IFRS 16 : Contrats locatifs, bien se préparer aux nouvelles normes comptables

Différents changements radicaux apportés à la façon dont sont comptabilisés les actifs en location vont amener les entreprises à prendre certaines mesures bien plus tôt que prévu.

Ces nouvelles règles, dont l’entrée en vigueur est fixée au 1er janvier 2019, vont en effet obliger les entreprises à inscrire au bilan la valeur des contrats de location en tant que passif. Pour anticiper l’impact de cette nouvelle norme sur les comptes consolidés et réaliser des comparaisons par rapport à l’exercice precedent, les entreprises devront être prêtes dès le 1er janvier 2018.

L’incident Borders

L’origine de la nouvelle réglementation remonte aux problèmes rencontrés en 2011 par la chaîne de libraires Borders qui, à l’époque, cherchait de nouveaux financements auprès d’investisseurs, mais sans révéler le montant du passif associé à ses contrats de location.

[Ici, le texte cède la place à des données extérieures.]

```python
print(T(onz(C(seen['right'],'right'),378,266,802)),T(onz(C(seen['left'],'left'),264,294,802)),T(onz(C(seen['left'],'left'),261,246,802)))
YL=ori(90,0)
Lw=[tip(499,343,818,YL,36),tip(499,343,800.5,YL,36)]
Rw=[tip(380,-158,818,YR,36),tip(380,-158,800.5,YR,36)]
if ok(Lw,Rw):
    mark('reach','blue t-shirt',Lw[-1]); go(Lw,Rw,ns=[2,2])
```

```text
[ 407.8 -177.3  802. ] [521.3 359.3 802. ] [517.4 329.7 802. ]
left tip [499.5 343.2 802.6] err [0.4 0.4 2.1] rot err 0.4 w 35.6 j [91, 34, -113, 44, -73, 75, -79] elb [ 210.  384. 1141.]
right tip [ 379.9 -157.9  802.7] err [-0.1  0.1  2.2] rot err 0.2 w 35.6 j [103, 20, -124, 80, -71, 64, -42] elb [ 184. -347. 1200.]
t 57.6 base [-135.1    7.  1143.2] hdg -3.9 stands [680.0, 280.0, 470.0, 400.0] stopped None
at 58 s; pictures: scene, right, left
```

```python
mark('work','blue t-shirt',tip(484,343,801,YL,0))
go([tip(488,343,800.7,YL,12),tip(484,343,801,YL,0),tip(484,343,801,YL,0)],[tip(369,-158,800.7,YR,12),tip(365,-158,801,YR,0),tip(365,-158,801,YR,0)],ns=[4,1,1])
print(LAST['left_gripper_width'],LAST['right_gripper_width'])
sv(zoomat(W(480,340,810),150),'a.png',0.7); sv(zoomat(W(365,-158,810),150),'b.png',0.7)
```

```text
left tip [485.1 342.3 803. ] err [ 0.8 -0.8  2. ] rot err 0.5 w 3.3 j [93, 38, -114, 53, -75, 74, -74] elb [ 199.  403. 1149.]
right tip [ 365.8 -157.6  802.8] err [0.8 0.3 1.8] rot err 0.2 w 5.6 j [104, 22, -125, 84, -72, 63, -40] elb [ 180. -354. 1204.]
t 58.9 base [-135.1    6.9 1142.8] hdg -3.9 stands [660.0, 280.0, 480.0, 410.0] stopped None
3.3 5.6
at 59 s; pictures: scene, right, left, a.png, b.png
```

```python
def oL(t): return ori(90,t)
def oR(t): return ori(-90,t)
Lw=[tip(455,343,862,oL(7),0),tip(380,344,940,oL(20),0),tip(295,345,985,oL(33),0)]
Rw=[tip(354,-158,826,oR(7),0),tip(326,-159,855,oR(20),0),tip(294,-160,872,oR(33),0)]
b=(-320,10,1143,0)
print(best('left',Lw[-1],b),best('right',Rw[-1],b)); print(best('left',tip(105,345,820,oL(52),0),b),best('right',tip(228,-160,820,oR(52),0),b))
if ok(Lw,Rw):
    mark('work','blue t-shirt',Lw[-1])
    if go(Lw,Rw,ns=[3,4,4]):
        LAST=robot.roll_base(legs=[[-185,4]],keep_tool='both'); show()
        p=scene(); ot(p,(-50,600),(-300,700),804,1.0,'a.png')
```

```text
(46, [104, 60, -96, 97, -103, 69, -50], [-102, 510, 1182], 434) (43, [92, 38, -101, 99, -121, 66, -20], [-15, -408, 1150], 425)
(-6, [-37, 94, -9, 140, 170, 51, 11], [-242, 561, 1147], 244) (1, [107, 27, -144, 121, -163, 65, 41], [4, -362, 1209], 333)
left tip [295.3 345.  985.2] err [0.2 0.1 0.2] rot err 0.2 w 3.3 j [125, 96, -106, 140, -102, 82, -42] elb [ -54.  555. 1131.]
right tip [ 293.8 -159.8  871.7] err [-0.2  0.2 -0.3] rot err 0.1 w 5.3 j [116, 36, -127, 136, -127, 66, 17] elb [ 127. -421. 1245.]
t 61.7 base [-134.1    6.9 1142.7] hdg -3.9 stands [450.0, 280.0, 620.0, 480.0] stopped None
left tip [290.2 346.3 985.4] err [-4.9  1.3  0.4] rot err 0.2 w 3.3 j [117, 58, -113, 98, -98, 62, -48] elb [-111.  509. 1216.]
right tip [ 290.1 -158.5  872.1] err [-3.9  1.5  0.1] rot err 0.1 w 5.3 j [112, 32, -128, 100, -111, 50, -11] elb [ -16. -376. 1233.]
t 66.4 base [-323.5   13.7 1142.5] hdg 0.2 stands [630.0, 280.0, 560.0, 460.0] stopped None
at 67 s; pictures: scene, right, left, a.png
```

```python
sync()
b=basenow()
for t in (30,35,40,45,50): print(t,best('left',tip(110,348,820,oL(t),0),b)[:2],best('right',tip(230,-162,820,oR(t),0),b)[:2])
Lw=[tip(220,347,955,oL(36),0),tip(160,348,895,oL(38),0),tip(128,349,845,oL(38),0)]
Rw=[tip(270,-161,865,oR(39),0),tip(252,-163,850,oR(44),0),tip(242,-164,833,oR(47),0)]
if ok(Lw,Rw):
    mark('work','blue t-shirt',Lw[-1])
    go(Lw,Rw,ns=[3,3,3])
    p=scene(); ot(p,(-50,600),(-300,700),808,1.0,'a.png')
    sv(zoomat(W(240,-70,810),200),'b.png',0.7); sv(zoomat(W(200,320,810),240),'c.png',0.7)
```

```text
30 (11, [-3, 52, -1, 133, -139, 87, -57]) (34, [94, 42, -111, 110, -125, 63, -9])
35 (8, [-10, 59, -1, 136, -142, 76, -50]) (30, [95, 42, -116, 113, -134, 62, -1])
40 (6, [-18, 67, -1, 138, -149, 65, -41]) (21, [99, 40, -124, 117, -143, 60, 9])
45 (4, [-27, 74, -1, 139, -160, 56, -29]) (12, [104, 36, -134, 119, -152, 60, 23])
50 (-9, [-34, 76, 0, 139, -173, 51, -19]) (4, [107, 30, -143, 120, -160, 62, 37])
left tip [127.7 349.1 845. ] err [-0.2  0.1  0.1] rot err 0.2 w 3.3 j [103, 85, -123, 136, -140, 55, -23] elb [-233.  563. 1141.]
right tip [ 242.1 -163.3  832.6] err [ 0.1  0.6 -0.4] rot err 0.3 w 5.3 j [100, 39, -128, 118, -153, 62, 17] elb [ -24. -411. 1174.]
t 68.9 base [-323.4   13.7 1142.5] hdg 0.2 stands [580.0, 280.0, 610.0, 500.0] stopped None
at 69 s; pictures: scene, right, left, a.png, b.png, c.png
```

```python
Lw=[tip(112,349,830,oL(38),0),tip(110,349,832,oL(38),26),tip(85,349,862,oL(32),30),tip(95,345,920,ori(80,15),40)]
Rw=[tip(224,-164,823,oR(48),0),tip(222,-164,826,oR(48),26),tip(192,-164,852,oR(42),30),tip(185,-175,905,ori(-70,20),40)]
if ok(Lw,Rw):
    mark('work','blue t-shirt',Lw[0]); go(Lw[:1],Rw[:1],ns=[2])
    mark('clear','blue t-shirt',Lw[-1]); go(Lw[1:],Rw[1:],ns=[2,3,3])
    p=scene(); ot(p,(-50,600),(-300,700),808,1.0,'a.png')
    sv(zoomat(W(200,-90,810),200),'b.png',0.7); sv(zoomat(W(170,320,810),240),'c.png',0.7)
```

À la mise en faillite de Borders, il s’est avéré que ces contrats totalisaient quelque 2,8 milliards de dollars non-inscrits au bilan, soit environ sept fois la dette déclarée de l’entreprise.

Publiée sous l’appellation IFRS1 16, cette règle a été élaborée par l’IASB2 en vue d’une application homogène au niveau international. Cette évolution devrait permettre aux investisseurs d’évaluer les performances financières d’entreprises cotées en bourse par rapport à celles d’autres entreprises à travers le monde, à périmètre comparable.

Plus précisément, dans le cas des sociétés d’investissement immobilier cotées (REIT3), la norme IFRS 16 (ainsi que FASB ASC 842 aux États-Unis) impose aux preneurs (lessee) un modèle comptable unique qui les oblige à gérer en permanence un inventaire des biens en location, à comptabiliser les actifs et les passifs, à inscrire au bilan les droits d’utilisation (actifs) ainsi qu’à publier d’autres informations supplémentaires.

Augmentation accrue des tâches administratives

Ces changements sont susceptibles d’augmenter sensiblement la charge de travail administrative des entreprises jusqu’à la date limite du 1er janvier 2019. Le détail des contrats de location (baux) est souvent stocké sous forme imprimée, ce qui signifie que les données devront d’abord être extraites, puis saisies dans des applications financières pour y être traitées.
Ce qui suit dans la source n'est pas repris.